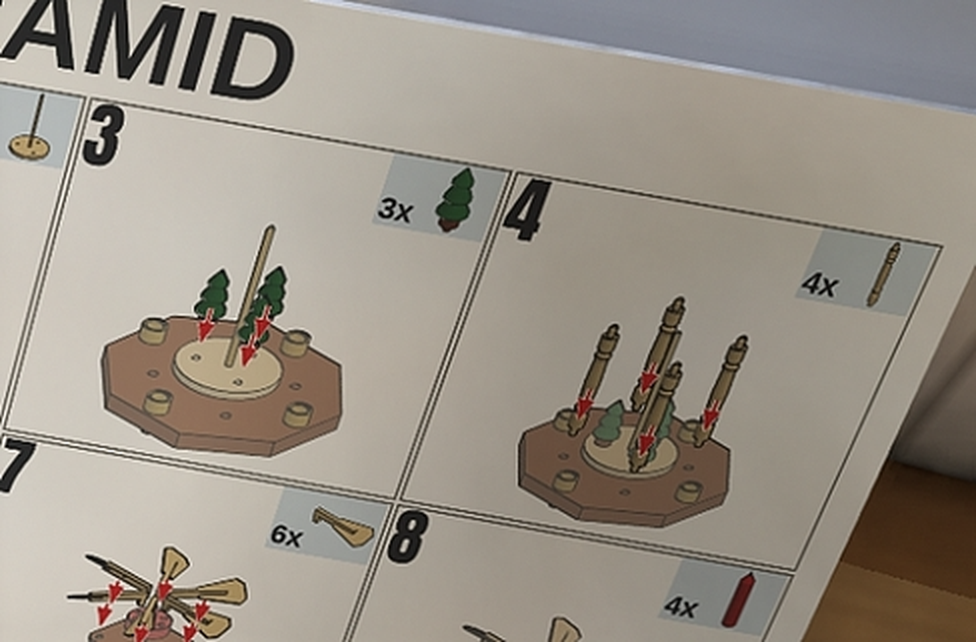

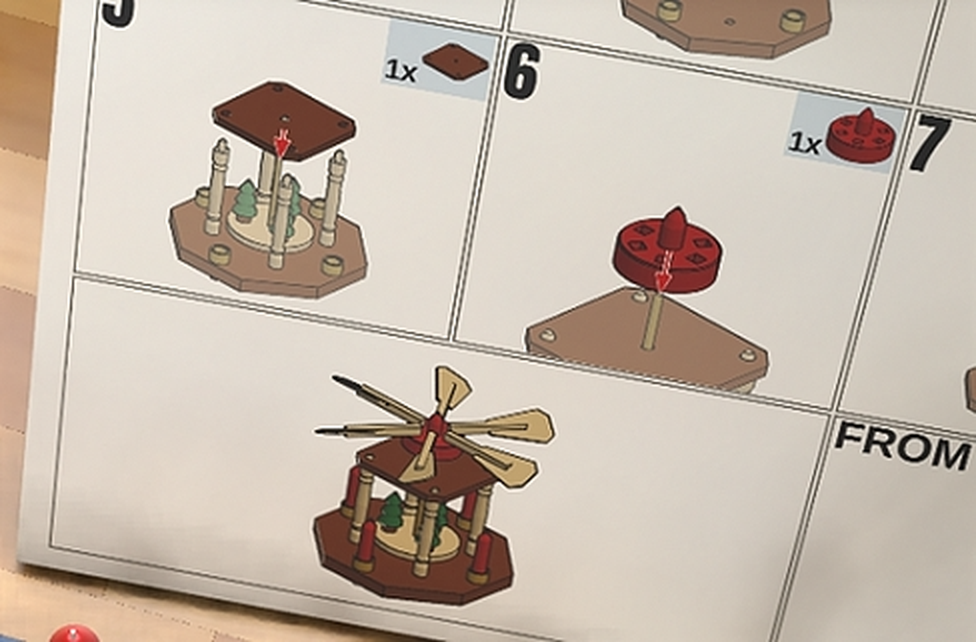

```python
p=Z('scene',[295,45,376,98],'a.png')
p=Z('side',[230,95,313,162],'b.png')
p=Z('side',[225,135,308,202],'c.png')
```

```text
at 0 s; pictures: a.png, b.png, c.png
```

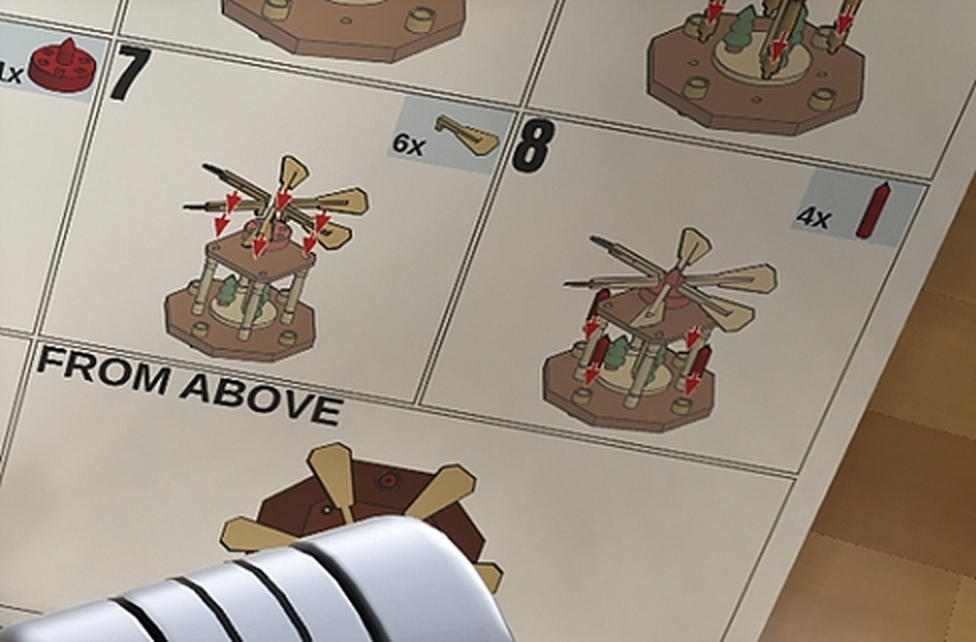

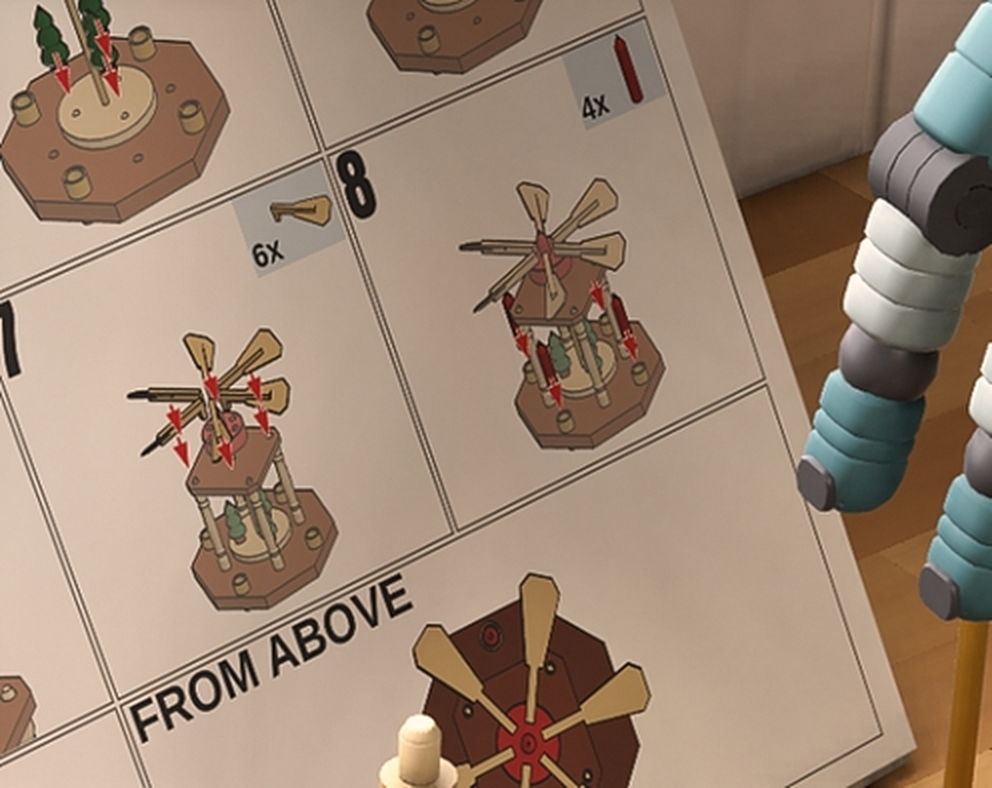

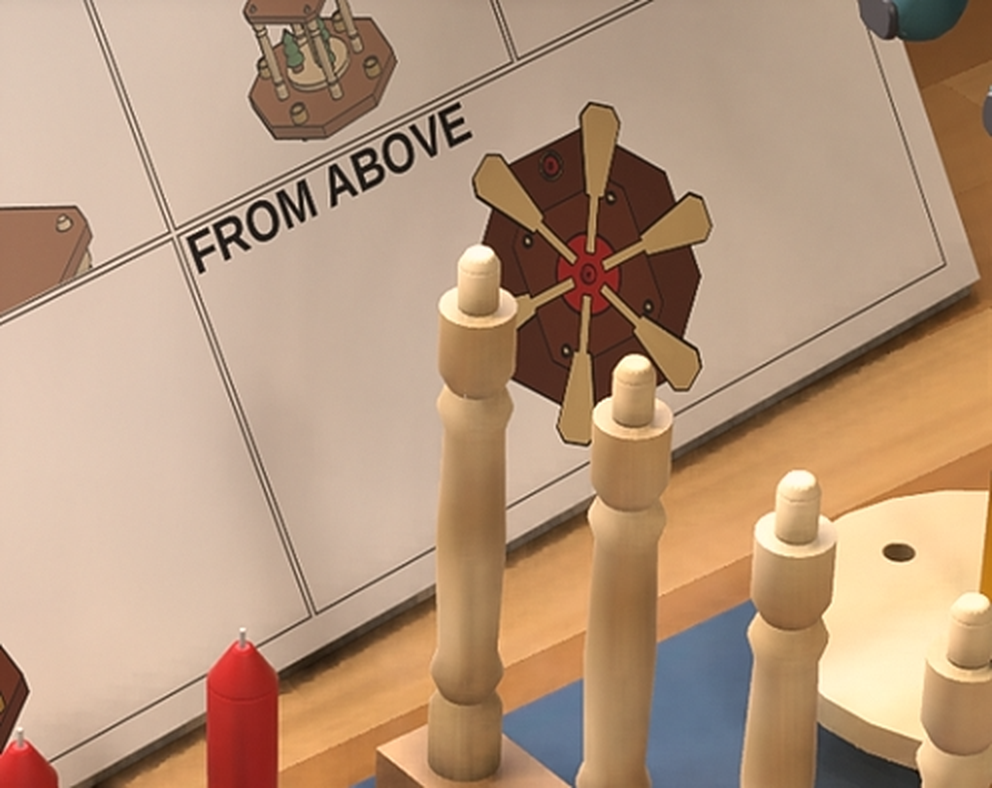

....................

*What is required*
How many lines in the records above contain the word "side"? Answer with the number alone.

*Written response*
2